Beginning with the second century, the leadership of the Christian church passed to the early Church Fathers.
They were men of Greek and Roman training and culture.
Through them not only Greek philosophical ideals but also Greek methods of thought found an increasingly prominent place in Christianity.
True to their inheritance and training, these great leaders regarded individual belief as far more important than social living.
The church began to demand of its followers loyalty to a definite creed rather than loyalty to the service of their fellow men.
As a result, the rank and file of the medieval church were wholly unconscious of the social dynamics which the scripture contain.
The Protestant Reformation put the scriptures again into the hands of the people; but unfortunately, it continued to fix their attention chiefly on the theological and largely ignored the social teachings of the Bible.
The main emphasis was still on other-worldliness. Religion and practical ethics were regarded simply as the means whereby the individual might secure a title to future blessedness.

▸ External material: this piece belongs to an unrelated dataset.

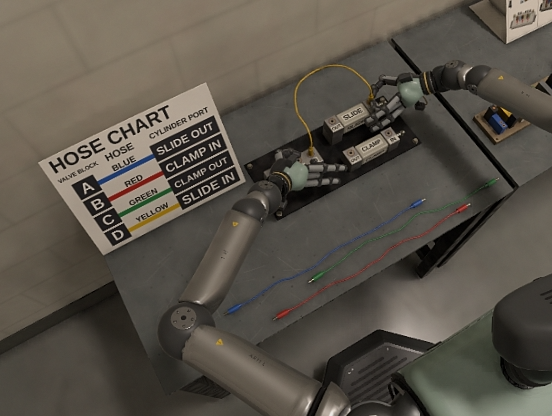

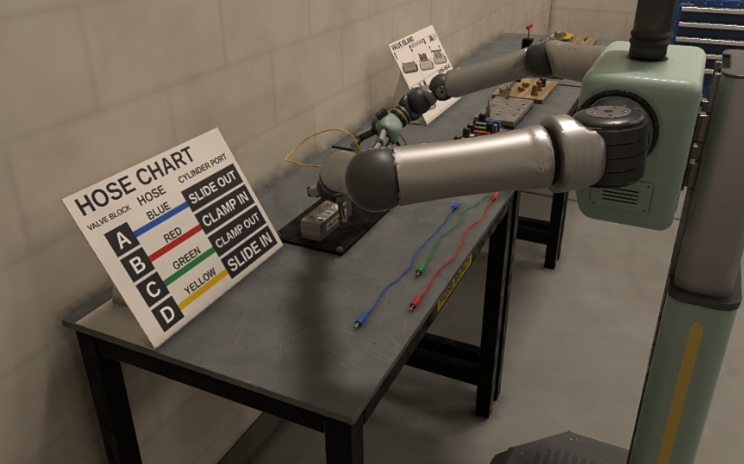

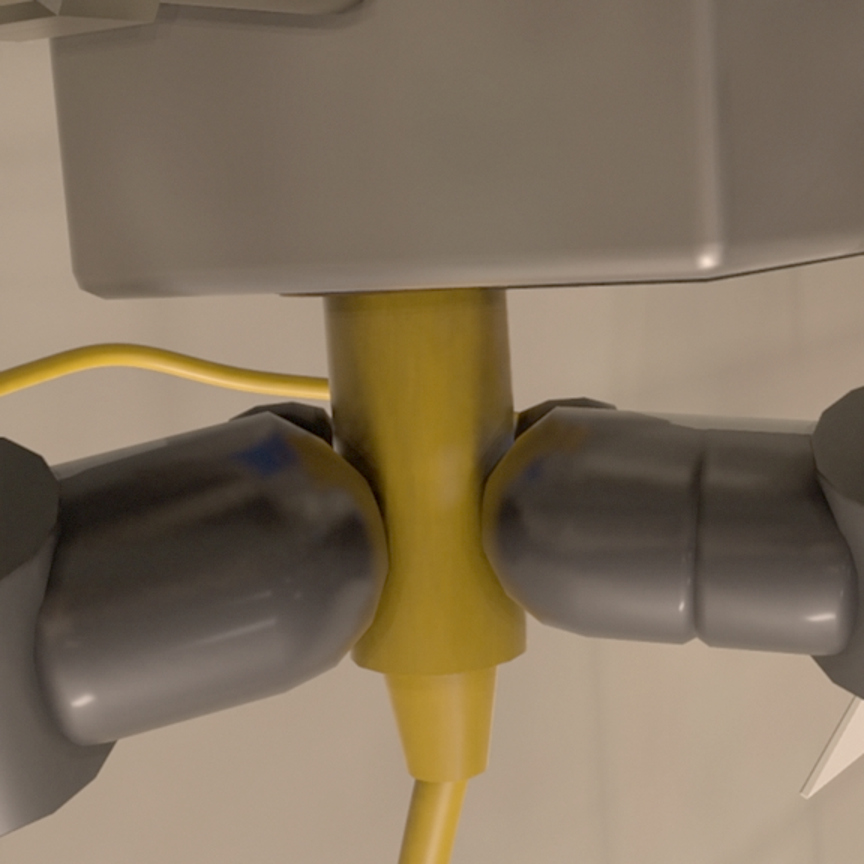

There were a few striking exceptions; but a majority of the Protestant leaders failed to see that the message of historic Christianity is to the living, not to the dead, and that it must express itself in human society as well as in the soul of the individual.
Puritanism, with its splendid emphasis on personal ethics, still largely lacked the social passion. Its leaders, however, were powerfully influenced by the democratic ideals of the prophets and Jesus. Their heroic efforts to found a Christian commonwealth marked the beginnings of a new social consciousness. Until the close of the 19th century, however, a majority of the Protestant churches throughout the world were still under the chilling shadow of the Middle Ages. Even during the last quarter of that century, a prominent Protestant theologian declared:
“Christianity is not a life: it is a dogma!”
Charles Foster Kent, PH.D., Litt.D. from “The Social Teachings of the Prophets and Jesus.”